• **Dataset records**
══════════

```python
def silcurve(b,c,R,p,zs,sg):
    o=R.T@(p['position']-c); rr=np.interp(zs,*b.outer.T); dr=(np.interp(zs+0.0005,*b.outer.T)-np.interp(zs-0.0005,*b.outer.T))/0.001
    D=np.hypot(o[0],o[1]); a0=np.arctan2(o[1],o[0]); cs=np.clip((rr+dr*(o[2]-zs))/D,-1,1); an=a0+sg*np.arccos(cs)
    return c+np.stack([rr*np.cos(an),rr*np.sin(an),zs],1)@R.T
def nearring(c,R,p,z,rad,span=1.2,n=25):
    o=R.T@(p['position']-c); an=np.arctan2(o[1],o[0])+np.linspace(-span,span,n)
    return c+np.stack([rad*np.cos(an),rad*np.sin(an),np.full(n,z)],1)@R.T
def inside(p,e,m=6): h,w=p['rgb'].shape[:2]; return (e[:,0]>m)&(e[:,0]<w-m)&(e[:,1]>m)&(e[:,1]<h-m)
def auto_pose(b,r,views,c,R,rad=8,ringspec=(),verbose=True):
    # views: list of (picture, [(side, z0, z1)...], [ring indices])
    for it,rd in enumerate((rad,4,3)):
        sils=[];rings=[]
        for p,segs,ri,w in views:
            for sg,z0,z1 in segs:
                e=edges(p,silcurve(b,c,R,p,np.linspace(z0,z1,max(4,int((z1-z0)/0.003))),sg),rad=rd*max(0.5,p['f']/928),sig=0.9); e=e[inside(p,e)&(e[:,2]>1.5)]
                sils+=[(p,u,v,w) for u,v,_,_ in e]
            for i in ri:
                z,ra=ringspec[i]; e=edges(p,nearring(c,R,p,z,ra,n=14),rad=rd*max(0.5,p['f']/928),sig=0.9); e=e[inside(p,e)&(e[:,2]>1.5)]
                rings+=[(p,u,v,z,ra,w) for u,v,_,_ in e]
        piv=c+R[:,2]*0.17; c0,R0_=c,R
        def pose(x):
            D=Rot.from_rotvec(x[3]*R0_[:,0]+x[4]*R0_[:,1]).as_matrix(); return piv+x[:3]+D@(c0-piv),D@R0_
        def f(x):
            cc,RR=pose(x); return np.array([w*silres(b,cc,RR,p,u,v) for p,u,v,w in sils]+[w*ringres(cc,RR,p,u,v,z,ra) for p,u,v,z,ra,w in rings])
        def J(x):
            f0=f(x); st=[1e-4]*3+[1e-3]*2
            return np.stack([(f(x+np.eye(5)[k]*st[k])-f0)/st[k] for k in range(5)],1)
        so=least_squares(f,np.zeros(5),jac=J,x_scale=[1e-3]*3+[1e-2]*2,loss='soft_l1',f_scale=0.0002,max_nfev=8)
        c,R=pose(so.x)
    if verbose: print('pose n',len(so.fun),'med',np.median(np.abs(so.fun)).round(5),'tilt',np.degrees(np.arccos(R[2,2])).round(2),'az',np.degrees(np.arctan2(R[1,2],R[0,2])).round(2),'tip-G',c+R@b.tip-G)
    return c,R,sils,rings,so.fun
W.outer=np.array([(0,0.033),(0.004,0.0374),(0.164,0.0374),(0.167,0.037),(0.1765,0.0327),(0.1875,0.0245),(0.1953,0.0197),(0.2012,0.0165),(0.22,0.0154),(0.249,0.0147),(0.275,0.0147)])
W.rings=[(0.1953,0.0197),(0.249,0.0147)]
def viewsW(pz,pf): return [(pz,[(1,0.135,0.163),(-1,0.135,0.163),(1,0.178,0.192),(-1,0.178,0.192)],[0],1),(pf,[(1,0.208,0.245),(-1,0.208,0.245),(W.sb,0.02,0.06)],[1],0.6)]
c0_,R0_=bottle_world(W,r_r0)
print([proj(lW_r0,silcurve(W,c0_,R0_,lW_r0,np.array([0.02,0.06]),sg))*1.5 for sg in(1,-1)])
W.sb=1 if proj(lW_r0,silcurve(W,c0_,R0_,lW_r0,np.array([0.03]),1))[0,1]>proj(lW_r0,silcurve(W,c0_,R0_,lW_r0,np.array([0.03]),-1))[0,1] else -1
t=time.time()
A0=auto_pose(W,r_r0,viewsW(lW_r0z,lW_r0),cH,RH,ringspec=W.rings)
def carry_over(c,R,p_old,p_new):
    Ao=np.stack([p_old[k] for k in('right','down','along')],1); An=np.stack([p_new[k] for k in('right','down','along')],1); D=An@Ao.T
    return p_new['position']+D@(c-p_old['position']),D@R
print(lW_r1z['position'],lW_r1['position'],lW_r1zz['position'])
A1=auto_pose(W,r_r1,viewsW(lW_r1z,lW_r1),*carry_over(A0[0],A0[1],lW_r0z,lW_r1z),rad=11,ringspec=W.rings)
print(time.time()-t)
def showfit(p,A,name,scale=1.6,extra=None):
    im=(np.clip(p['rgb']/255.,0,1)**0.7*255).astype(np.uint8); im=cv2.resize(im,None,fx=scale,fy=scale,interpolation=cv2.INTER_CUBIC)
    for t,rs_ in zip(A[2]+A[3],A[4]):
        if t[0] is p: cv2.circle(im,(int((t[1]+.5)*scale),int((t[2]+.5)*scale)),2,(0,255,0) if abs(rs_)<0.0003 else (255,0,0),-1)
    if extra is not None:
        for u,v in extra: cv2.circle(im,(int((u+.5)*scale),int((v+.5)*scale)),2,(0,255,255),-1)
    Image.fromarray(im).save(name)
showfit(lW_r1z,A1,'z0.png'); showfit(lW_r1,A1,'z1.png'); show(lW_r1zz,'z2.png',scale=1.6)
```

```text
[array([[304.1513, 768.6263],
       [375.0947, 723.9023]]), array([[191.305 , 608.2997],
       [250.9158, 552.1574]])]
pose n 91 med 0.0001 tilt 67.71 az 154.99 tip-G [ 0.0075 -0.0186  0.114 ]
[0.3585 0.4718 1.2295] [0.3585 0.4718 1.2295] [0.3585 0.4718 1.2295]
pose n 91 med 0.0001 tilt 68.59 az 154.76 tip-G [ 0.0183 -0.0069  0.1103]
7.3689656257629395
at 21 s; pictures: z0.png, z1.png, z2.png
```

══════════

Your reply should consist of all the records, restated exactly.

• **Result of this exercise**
```python
def silcurve(b,c,R,p,zs,sg):
    o=R.T@(p['position']-c); rr=np.interp(zs,*b.outer.T); dr=(np.interp(zs+0.0005,*b.outer.T)-np.interp(zs-0.0005,*b.outer.T))/0.001
    D=np.hypot(o[0],o[1]); a0=np.arctan2(o[1],o[0]); cs=np.clip((rr+dr*(o[2]-zs))/D,-1,1); an=a0+sg*np.arccos(cs)
    return c+np.stack([rr*np.cos(an),rr*np.sin(an),zs],1)@R.T
def nearring(c,R,p,z,rad,span=1.2,n=25):
    o=R.T@(p['position']-c); an=np.arctan2(o[1],o[0])+np.linspace(-span,span,n)
    return c+np.stack([rad*np.cos(an),rad*np.sin(an),np.full(n,z)],1)@R.T
def inside(p,e,m=6): h,w=p['rgb'].shape[:2]; return (e[:,0]>m)&(e[:,0]<w-m)&(e[:,1]>m)&(e[:,1]<h-m)
def auto_pose(b,r,views,c,R,rad=8,ringspec=(),verbose=True):
    # views: list of (picture, [(side, z0, z1)...], [ring indices])
    for it,rd in enumerate((rad,4,3)):
        sils=[];rings=[]
        for p,segs,ri,w in views:
            for sg,z0,z1 in segs:
                e=edges(p,silcurve(b,c,R,p,np.linspace(z0,z1,max(4,int((z1-z0)/0.003))),sg),rad=rd*max(0.5,p['f']/928),sig=0.9); e=e[inside(p,e)&(e[:,2]>1.5)]
                sils+=[(p,u,v,w) for u,v,_,_ in e]
            for i in ri:
                z,ra=ringspec[i]; e=edges(p,nearring(c,R,p,z,ra,n=14),rad=rd*max(0.5,p['f']/928),sig=0.9); e=e[inside(p,e)&(e[:,2]>1.5)]
                rings+=[(p,u,v,z,ra,w) for u,v,_,_ in e]
        piv=c+R[:,2]*0.17; c0,R0_=c,R
        def pose(x):
            D=Rot.from_rotvec(x[3]*R0_[:,0]+x[4]*R0_[:,1]).as_matrix(); return piv+x[:3]+D@(c0-piv),D@R0_
        def f(x):
            cc,RR=pose(x); return np.array([w*silres(b,cc,RR,p,u,v) for p,u,v,w in sils]+[w*ringres(cc,RR,p,u,v,z,ra) for p,u,v,z,ra,w in rings])
        def J(x):
            f0=f(x); st=[1e-4]*3+[1e-3]*2
            return np.stack([(f(x+np.eye(5)[k]*st[k])-f0)/st[k] for k in range(5)],1)
        so=least_squares(f,np.zeros(5),jac=J,x_scale=[1e-3]*3+[1e-2]*2,loss='soft_l1',f_scale=0.0002,max_nfev=8)
        c,R=pose(so.x)
    if verbose: print('pose n',len(so.fun),'med',np.median(np.abs(so.fun)).round(5),'tilt',np.degrees(np.arccos(R[2,2])).round(2),'az',np.degrees(np.arctan2(R[1,2],R[0,2])).round(2),'tip-G',c+R@b.tip-G)
    return c,R,sils,rings,so.fun
W.outer=np.array([(0,0.033),(0.004,0.0374),(0.164,0.0374),(0.167,0.037),(0.1765,0.0327),(0.1875,0.0245),(0.1953,0.0197),(0.2012,0.0165),(0.22,0.0154),(0.249,0.0147),(0.275,0.0147)])
W.rings=[(0.1953,0.0197),(0.249,0.0147)]
def viewsW(pz,pf): return [(pz,[(1,0.135,0.163),(-1,0.135,0.163),(1,0.178,0.192),(-1,0.178,0.192)],[0],1),(pf,[(1,0.208,0.245),(-1,0.208,0.245),(W.sb,0.02,0.06)],[1],0.6)]
c0_,R0_=bottle_world(W,r_r0)
print([proj(lW_r0,silcurve(W,c0_,R0_,lW_r0,np.array([0.02,0.06]),sg))*1.5 for sg in(1,-1)])
W.sb=1 if proj(lW_r0,silcurve(W,c0_,R0_,lW_r0,np.array([0.03]),1))[0,1]>proj(lW_r0,silcurve(W,c0_,R0_,lW_r0,np.array([0.03]),-1))[0,1] else -1
t=time.time()
A0=auto_pose(W,r_r0,viewsW(lW_r0z,lW_r0),cH,RH,ringspec=W.rings)
def carry_over(c,R,p_old,p_new):
    Ao=np.stack([p_old[k] for k in('right','down','along')],1); An=np.stack([p_new[k] for k in('right','down','along')],1); D=An@Ao.T
    return p_new['position']+D@(c-p_old['position']),D@R
print(lW_r1z['position'],lW_r1['position'],lW_r1zz['position'])
A1=auto_pose(W,r_r1,viewsW(lW_r1z,lW_r1),*carry_over(A0[0],A0[1],lW_r0z,lW_r1z),rad=11,ringspec=W.rings)
print(time.time()-t)
def showfit(p,A,name,scale=1.6,extra=None):
    im=(np.clip(p['rgb']/255.,0,1)**0.7*255).astype(np.uint8); im=cv2.resize(im,None,fx=scale,fy=scale,interpolation=cv2.INTER_CUBIC)
    for t,rs_ in zip(A[2]+A[3],A[4]):
        if t[0] is p: cv2.circle(im,(int((t[1]+.5)*scale),int((t[2]+.5)*scale)),2,(0,255,0) if abs(rs_)<0.0003 else (255,0,0),-1)
    if extra is not None:
        for u,v in extra: cv2.circle(im,(int((u+.5)*scale),int((v+.5)*scale)),2,(0,255,255),-1)
    Image.fromarray(im).save(name)
showfit(lW_r1z,A1,'z0.png'); showfit(lW_r1,A1,'z1.png'); show(lW_r1zz,'z2.png',scale=1.6)
```

```text
[array([[304.1513, 768.6263],
       [375.0947, 723.9023]]), array([[191.305 , 608.2997],
       [250.9158, 552.1574]])]
pose n 91 med 0.0001 tilt 67.71 az 154.99 tip-G [ 0.0075 -0.0186  0.114 ]
[0.3585 0.4718 1.2295] [0.3585 0.4718 1.2295] [0.3585 0.4718 1.2295]
pose n 91 med 0.0001 tilt 68.59 az 154.76 tip-G [ 0.0183 -0.0069  0.1103]
7.3689656257629395
at 21 s; pictures: z0.png, z1.png, z2.png
```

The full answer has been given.